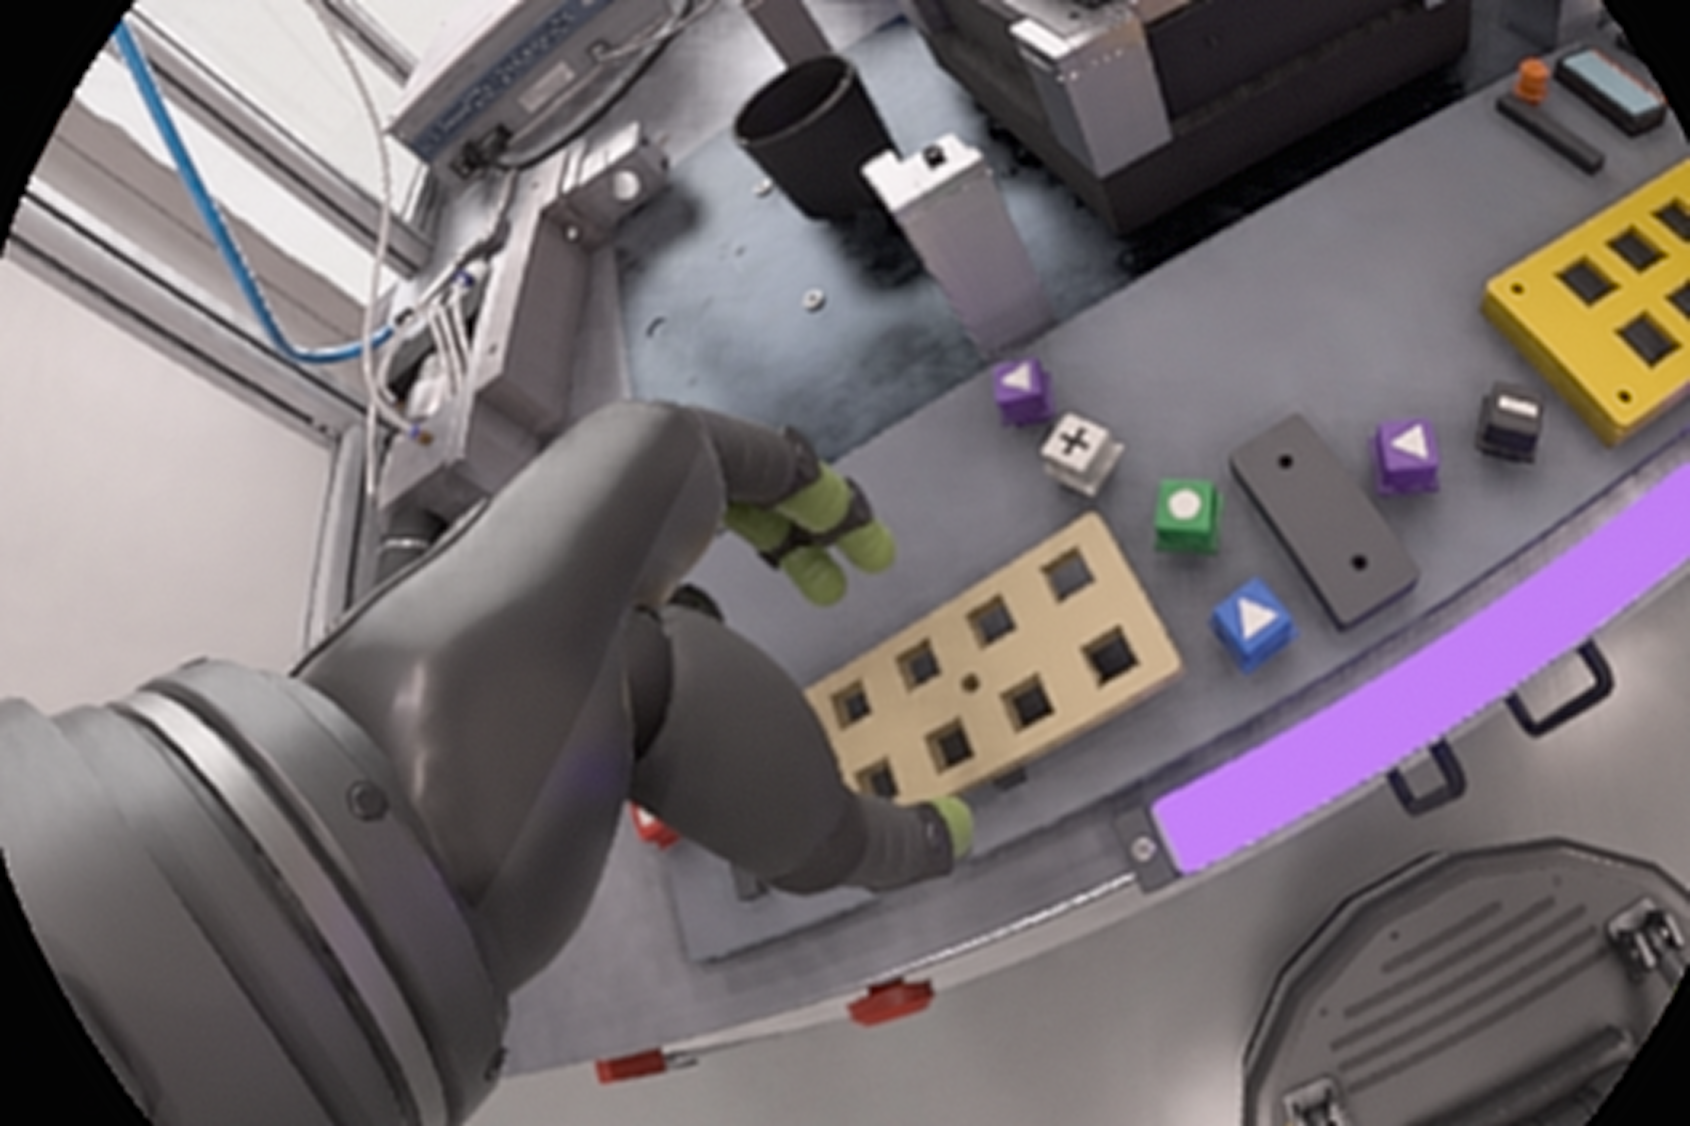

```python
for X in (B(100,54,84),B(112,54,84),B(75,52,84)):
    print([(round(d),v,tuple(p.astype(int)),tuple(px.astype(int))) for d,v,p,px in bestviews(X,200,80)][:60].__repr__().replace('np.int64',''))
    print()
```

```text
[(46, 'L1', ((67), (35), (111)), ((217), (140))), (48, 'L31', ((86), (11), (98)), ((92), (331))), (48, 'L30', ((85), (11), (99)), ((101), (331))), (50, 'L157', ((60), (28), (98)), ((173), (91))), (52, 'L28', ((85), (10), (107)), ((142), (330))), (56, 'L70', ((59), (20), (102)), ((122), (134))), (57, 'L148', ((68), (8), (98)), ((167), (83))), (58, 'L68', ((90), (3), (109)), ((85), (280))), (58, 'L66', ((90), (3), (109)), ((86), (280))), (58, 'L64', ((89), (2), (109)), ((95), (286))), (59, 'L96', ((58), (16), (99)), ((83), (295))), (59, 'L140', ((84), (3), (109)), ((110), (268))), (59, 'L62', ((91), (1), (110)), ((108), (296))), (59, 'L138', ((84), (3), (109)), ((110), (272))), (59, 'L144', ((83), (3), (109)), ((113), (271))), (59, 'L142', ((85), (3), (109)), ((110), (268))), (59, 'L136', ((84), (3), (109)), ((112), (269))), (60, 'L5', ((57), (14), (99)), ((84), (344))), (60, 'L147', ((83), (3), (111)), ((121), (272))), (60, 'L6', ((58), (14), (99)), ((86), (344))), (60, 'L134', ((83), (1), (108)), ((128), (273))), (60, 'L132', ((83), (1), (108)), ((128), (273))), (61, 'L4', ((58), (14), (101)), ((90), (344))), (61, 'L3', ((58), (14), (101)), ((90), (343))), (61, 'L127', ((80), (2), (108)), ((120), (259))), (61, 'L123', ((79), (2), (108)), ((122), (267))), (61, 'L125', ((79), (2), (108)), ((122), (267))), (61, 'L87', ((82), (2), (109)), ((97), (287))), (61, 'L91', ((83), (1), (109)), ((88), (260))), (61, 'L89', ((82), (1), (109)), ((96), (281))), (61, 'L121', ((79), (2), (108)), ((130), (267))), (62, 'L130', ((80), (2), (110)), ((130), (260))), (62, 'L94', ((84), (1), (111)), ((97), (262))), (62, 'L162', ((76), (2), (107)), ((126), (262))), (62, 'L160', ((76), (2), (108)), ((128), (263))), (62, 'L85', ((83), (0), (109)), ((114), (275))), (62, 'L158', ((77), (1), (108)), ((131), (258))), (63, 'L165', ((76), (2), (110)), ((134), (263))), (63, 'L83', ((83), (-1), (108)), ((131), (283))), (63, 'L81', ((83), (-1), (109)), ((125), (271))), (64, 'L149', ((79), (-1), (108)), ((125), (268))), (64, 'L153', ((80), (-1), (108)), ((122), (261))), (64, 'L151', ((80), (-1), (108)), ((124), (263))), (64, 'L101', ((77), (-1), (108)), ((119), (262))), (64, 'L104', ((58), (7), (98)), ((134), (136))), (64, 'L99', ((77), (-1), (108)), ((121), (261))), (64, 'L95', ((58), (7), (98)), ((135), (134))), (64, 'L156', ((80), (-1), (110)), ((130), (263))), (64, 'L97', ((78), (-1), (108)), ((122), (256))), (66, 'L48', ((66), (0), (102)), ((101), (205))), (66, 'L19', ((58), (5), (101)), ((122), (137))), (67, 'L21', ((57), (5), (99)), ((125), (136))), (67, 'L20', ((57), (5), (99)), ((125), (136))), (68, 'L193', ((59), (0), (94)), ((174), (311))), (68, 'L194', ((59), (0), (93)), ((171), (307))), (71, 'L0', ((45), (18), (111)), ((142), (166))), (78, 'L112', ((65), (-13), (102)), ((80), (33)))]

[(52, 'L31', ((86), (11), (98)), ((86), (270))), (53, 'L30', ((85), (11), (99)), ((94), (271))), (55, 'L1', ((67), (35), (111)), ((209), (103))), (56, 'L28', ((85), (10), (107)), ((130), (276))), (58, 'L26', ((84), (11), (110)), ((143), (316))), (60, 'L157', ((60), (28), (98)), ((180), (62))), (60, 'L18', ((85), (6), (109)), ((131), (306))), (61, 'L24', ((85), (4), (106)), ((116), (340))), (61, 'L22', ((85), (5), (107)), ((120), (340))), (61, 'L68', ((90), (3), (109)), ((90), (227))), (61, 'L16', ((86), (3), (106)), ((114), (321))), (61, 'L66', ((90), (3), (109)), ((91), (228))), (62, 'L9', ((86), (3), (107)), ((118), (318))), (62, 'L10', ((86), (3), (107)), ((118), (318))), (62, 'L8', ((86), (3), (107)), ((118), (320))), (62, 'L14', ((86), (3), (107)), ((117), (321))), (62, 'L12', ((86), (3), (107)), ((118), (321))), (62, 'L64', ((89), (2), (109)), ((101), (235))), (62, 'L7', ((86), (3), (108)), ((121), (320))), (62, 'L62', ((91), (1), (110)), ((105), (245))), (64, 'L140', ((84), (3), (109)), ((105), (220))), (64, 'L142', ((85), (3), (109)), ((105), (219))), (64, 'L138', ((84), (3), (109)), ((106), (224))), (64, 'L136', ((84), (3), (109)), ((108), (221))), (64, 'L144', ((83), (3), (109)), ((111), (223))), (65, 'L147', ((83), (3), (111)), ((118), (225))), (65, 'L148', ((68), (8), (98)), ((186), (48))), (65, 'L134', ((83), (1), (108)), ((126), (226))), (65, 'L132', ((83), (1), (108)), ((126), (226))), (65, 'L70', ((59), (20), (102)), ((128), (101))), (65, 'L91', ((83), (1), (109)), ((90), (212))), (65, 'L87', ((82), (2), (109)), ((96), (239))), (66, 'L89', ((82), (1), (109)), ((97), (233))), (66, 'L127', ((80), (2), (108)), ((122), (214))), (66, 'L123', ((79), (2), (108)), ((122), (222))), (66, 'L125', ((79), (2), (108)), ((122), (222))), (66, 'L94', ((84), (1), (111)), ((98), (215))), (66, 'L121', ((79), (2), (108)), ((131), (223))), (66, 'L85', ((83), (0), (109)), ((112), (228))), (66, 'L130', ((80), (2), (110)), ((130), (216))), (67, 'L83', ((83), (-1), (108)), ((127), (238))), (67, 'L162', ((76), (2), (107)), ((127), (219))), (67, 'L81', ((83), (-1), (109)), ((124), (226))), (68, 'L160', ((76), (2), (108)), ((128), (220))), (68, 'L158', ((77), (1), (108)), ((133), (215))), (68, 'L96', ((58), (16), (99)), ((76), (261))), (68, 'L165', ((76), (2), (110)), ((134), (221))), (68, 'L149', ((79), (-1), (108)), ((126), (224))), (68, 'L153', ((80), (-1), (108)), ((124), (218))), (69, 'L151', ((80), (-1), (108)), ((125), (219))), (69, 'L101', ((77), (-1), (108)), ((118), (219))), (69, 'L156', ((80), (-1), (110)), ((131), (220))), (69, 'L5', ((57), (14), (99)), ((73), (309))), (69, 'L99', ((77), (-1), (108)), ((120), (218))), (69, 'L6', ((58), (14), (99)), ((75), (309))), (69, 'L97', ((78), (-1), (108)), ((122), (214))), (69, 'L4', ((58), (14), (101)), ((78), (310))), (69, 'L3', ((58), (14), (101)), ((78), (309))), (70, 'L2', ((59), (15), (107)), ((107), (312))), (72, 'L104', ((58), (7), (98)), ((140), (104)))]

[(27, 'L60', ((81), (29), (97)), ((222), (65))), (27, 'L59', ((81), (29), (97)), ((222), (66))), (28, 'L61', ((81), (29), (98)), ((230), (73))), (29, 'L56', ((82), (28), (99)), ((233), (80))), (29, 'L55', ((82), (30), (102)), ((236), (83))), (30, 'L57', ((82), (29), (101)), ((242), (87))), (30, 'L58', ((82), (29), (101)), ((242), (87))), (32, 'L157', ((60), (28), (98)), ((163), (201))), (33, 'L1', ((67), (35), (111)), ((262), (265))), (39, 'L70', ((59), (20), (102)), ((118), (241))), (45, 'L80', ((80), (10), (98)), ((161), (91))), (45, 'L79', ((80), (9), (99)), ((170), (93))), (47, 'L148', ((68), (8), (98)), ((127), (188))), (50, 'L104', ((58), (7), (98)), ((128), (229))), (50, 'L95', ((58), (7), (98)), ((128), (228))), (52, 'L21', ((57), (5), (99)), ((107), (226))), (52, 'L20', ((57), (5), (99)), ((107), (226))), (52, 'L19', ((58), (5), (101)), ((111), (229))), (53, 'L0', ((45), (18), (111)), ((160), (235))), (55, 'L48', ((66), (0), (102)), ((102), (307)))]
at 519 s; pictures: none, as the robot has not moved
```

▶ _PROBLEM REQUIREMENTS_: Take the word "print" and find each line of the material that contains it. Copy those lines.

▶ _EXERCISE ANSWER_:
    print([(round(d),v,tuple(p.astype(int)),tuple(px.astype(int))) for d,v,p,px in bestviews(X,200,80)][:60].__repr__().replace('np.int64',''))
    print()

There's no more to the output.